By the time I read Hemingway's The Old Man and the Sea in high school, I'd already read A Farewell to Arms and The Sun Also Rises. Good thing, too, because The Old Man and the Sea is Hemingway's tersest statement about what it means for a male to live a worthwhile life: live vigorously, test yourself, fight what threatens to destroy you (within and without), and emerged bloodied, but unbowed. If I hadn't been steeped in the author's themes already, I never would have gotten this message from his last, great, but very thin book. As it was, I still had to rely on Cliffs Notes to alert me to the mythic and Christ allusions.

This book would have been a daunting adaptation for any movie maker, since most of the important stuff going on is unseen and unspoken.

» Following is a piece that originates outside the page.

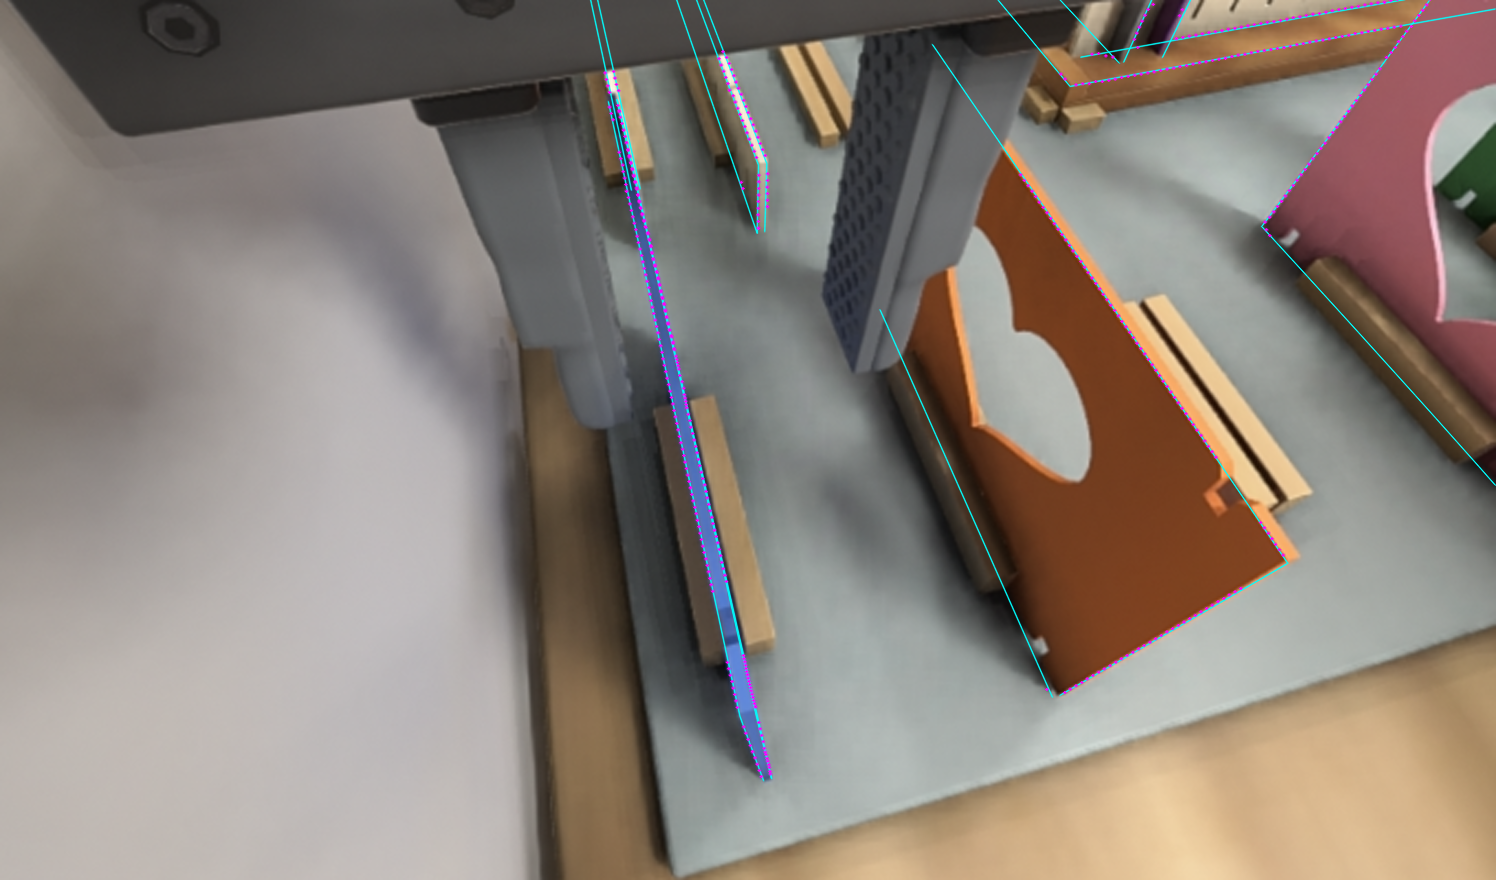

It didn't help that the beefy Spencer Tracy was cast as a near-starving Cuban fisherman. His bulk and vigor contradicts Hemingway's desire to show the depth of character and spiritual strength that can lie within physical frailty. Tracy projects a certain amount of wisdom, but the problem is that he comes across as knowing he's wise, doling out gems from an his life vein of experiences. The power of Hemingway's fisherman was that he was un-self-consciously wise. The combined effect these two incongruities drove me the online Cliffs Notes, 16 years after the first time, to remind me of the mythic and Christ allusions again.

If you want to know Hemingway, read his books.